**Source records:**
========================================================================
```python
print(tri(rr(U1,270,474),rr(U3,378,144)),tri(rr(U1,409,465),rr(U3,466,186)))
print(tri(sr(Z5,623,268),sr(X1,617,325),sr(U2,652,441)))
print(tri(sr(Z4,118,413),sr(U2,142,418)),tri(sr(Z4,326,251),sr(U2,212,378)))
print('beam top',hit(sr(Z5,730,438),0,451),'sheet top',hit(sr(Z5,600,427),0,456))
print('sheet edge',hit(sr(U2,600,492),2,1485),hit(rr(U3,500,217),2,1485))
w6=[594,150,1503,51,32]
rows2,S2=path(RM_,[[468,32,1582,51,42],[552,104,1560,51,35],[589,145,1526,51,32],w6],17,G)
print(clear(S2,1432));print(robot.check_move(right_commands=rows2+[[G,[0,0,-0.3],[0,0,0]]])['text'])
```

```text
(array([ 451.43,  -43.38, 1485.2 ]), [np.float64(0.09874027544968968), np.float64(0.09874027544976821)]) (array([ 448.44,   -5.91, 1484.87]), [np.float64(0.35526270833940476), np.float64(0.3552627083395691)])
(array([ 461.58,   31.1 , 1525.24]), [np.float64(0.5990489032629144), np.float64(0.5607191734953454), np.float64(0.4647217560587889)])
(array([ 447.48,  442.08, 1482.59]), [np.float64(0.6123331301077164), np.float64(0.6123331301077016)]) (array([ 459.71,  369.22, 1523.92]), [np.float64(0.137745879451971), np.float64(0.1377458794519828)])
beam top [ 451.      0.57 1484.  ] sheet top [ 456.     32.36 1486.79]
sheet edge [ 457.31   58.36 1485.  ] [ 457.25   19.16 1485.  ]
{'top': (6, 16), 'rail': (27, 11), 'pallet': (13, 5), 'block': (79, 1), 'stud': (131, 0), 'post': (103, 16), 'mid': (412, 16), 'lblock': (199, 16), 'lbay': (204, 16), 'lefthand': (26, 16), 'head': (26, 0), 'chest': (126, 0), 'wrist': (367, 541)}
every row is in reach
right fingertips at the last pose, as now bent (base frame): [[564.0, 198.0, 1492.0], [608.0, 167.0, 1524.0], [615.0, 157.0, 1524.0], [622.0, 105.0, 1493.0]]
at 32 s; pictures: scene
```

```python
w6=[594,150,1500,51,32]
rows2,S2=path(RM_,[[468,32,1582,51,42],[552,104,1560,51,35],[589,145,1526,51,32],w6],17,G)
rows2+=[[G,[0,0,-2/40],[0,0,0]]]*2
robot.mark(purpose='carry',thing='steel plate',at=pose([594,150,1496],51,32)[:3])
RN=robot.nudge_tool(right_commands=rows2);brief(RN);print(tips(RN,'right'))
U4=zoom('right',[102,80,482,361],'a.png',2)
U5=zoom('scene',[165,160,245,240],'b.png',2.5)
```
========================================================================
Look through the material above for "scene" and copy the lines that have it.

at 32 s; pictures: scene
U5=zoom('scene',[165,160,245,240],'b.png',2.5)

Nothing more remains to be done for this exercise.